Columns > Code rood

Code rood

Ik zie me nog staan. Ik was 5, 6 of 7 jaar. Ik stond op het tuinpad en durfde geen stap meer te zetten. Het tuinpad, de stoep en zelfs de straat waren spekglad. Het was winter, er was nergens gestrooid en de wereld buiten was een spiegel.

Voor mijn oudere zussen en broer was het feest. Net als voor veel andere kinderen uit de buurt. Ze gleden, vielen, stonden op en lachten. En ik stond aan de grond genageld. Bang. Dat was het moment dat mijn vader besloot zout te strooien. Een klein stukje. ‘Want de anderen willen glijden.’

 

Ik was bang, maar wist ook dat gladheid er nu eenmaal bij hoort in de winter. En ik zag en leerde dat gladheid ook leuk is. Ik leerde om het leuk te vinden te glijden en dat je na een valpartij weer opstaat. Zoals ik het ook ooit meemaakte dat auto’s over een glad wegdek kunnen glijden. Het Kevertje van mijn vader maakte ooit een enorme schuiver en kwam tot stilstand tegen een lantaarnpaal.

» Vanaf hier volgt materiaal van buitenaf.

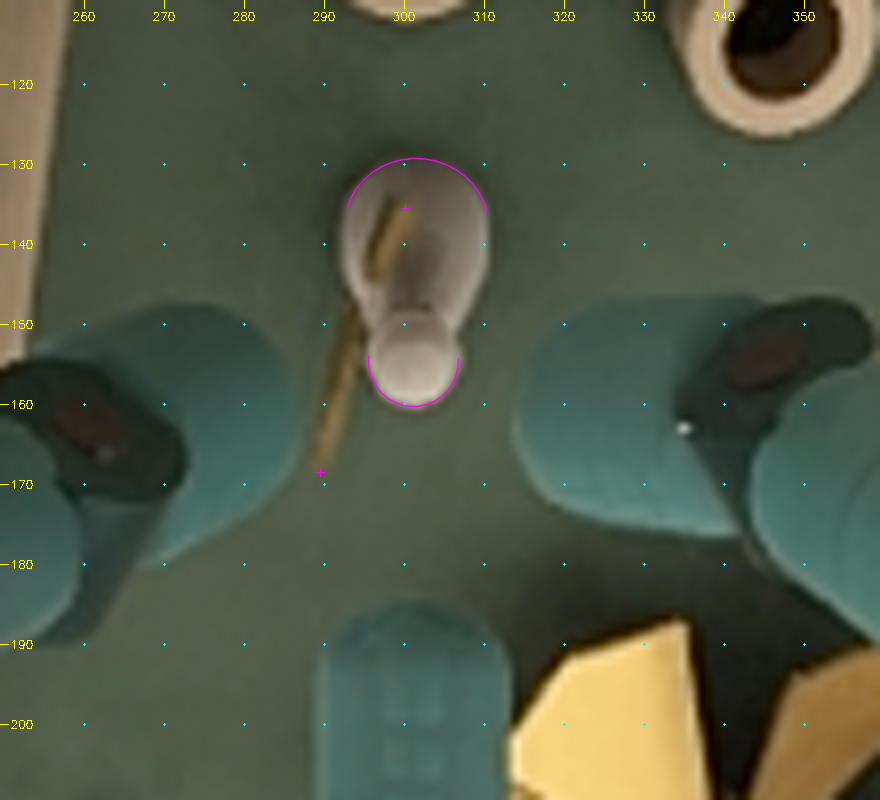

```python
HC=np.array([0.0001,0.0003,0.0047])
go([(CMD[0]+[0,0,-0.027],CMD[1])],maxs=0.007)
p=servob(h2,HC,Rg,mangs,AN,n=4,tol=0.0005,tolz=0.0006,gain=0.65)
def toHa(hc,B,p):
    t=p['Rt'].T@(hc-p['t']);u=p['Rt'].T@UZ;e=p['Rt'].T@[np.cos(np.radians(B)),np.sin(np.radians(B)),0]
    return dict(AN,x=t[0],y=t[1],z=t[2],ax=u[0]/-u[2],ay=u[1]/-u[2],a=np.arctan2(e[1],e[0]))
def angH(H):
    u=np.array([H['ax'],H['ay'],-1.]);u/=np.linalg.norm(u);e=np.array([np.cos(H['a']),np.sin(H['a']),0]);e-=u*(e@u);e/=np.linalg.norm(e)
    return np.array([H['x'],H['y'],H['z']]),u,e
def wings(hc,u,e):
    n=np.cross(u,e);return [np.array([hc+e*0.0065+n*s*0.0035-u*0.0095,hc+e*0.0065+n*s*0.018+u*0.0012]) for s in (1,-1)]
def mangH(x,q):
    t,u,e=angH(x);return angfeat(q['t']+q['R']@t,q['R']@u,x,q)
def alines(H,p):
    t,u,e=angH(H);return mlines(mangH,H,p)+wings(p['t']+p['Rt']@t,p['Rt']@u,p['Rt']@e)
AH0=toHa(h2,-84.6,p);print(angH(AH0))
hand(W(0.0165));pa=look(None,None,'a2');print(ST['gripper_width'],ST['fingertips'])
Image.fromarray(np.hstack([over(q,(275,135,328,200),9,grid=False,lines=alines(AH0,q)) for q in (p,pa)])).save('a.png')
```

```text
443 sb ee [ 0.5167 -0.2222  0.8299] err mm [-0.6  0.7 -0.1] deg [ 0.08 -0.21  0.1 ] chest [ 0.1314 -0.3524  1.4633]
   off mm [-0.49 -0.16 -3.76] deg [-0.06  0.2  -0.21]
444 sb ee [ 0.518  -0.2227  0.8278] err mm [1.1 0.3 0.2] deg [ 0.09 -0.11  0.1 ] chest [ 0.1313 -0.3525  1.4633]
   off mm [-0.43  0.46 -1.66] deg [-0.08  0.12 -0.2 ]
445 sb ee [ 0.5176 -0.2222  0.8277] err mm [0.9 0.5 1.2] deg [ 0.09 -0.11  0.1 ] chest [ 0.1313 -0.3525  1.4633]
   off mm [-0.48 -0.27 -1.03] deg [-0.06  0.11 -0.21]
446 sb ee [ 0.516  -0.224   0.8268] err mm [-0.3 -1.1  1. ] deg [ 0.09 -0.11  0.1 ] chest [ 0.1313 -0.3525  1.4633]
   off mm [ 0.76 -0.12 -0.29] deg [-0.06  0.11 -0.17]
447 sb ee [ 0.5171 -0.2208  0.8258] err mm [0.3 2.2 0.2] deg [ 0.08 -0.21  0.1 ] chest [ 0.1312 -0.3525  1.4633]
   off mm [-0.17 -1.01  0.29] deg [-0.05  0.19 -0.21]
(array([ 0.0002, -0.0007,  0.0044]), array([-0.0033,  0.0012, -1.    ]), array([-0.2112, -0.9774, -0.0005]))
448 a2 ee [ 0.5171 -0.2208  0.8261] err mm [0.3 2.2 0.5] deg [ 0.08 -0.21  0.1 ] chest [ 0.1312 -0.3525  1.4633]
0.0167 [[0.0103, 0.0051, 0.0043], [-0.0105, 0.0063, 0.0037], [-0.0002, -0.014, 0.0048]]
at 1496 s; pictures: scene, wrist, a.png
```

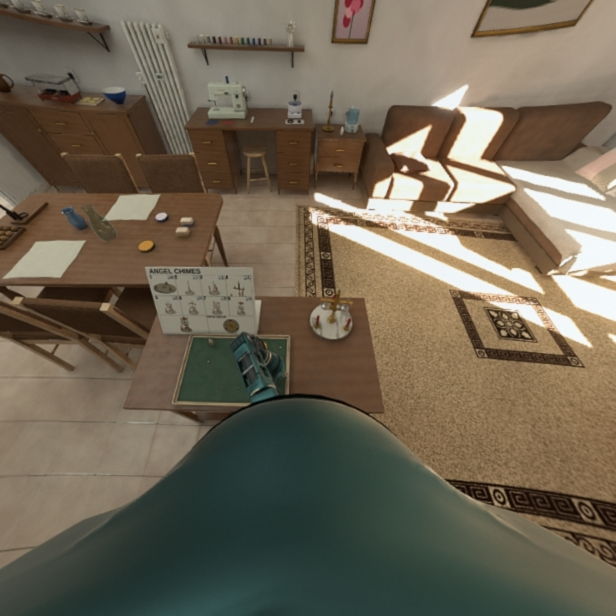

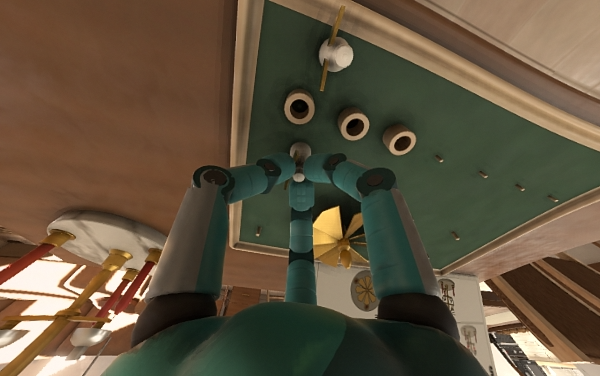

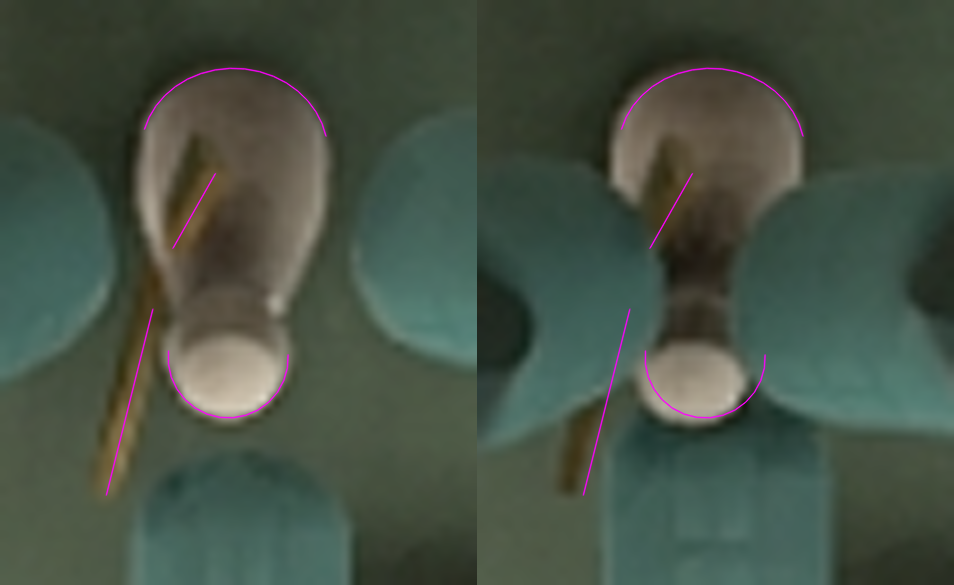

Zo gaat dat in de winter. Zoals ik in de zomer wel eens blaren op mijn armen had staan – te lang in de zon met te weinig of geen zonnecrème.

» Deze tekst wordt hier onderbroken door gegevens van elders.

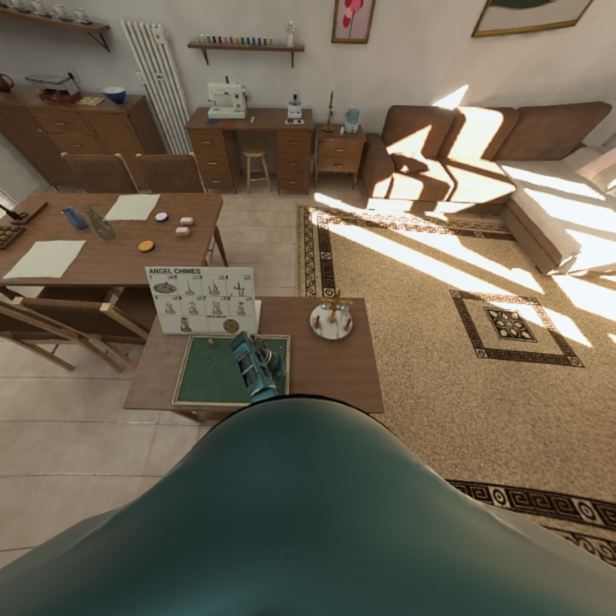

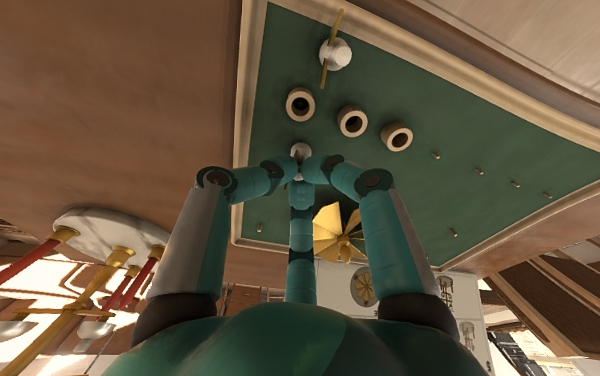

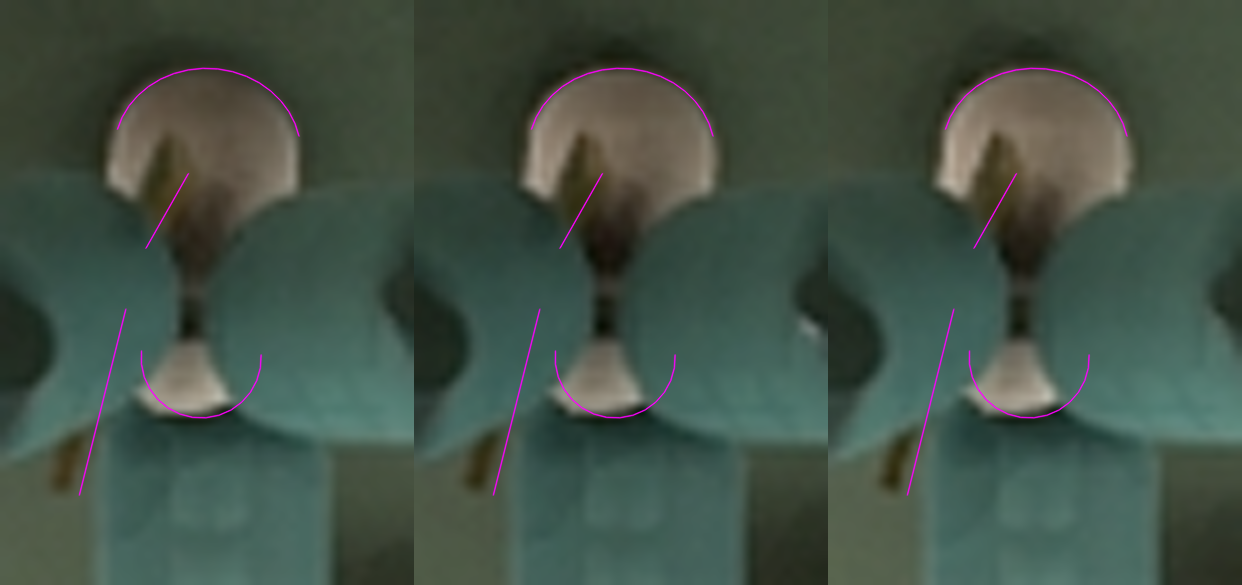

Vallen, verbranden, deuken in auto’s – het hoorde er allemaal bij. En toen bedacht iemand code rood.

 

Het is alweer dertig jaar geleden dat een kennis van me met zijn vriendin op vakantie was in Zweden. ‘Die Zweden, dat zijn angsthazen’, zei hij bij thuiskomst. ‘Kinderen hebben een helm op als ze fietsen. Compleet mesjokke.’ Twintig jaar daarvoor waren er in het Nederlandse parlement debatten over de verplichting van de autogordel, fietsverlichting en brommerhelm.

 

Die helmen, gordels, lampjes en codes oranje en rood hebben ongelukken en zelfs doden voorkomen. Dit is geen pleidooi om met zomerbanden onder de auto met 130 kilometer per uur de snelweg op te rijden als het ijzelt. Of om zonder zwemvest in een roeiboot de zee op te gaan als het stormt.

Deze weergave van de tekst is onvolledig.